All of which is introduction to a wealth of pre-code titles recently made available via manufacture-on-demand DVD-R from the Warner Archive. It’s a mixed collection, by which I mean there are some real discoveries here along with some misfires, and Safe in Hell (1931), a kind of B-movie riff on Sadie Thompson (the original bad girl in the tropics melodrama) directed with a brutally by William Wellman, and its star Dorothy Mackaill are the most exciting of said discoveries.
The forgotten Mackaill is a kind scuffed-up, street-smart answer to Miriam Hopkins and in this film she is perfect as the all-but-in-name prostitute who is whisked off to a Caribbean island to flee a murder charge and lands in a jungle slum that the dregs of the western world have taken refuge in. The film’s title is no exaggeration; imagine Casablanca as a lice-infested backwater run by mercenary opportunists and filled with the sleaziest criminals to escape a manhunt. They all take their shot at seducing Mackaill, the sole white woman in this island prison, and she shoots them all down with the brash directness of an experienced urban doll who has spent her life fending off passes. Yet somehow the film manages to give them all a shot at redemption when she is tried for murder (it’s a different murder, and yet the same one, in the crazy logic of the melodrama contrivances) and they line up in her defense. Wellman makes it snappy and sassy as he winds the story from the cynical to the sentimental to the almost spiritual with equal commitment.

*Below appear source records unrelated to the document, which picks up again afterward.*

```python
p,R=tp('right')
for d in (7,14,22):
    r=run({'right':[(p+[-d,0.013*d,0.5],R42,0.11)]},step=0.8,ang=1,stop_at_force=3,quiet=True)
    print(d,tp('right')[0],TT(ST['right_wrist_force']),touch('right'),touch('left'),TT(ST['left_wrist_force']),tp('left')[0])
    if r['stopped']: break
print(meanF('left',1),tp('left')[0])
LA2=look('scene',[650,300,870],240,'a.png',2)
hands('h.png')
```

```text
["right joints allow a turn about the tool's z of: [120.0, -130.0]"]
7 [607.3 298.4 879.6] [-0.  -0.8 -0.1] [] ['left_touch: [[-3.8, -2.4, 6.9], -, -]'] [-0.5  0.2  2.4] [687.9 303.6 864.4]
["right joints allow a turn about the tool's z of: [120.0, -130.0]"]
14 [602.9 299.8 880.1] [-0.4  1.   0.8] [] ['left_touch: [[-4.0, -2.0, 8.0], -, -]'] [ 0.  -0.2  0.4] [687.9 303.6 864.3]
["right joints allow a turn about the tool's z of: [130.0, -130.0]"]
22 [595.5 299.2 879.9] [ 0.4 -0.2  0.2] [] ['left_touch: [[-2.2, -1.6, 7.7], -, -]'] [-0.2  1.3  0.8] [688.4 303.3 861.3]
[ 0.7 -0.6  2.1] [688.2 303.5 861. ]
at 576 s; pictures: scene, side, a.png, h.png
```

Mackaill, who retired in the early thirties after her silent film success bottomed out in sound era, is also a standout in The Office Wife (1930), an hour-long programmer directed by Lloyd Bacon. She plays the golddigging secretary of Lewis Stone and Joan Blondell (in one of her very first screen appearances) is her tart-tongued sister and roommate. Mackaill’s moxie and brass looks forward to Barbara Stanwyck as she takes over Stone’s life and affections without being flirtatious or forward, and Blondell plays entire scene while taking a bubble bath, one of those delicious conventions of pre-code naughtiness. And yet for all the scheming and extra-marital affairs, the film also offers a very frank and mature discussion of a failing marriage and a civil break-up: no jealousy or vindictiveness, just two people who have fallen out of love. The Party Husband (1931) puts Mackaill on the other side, as the wife in a “modern marriage” who discovers that independent lives leads to wandering affections.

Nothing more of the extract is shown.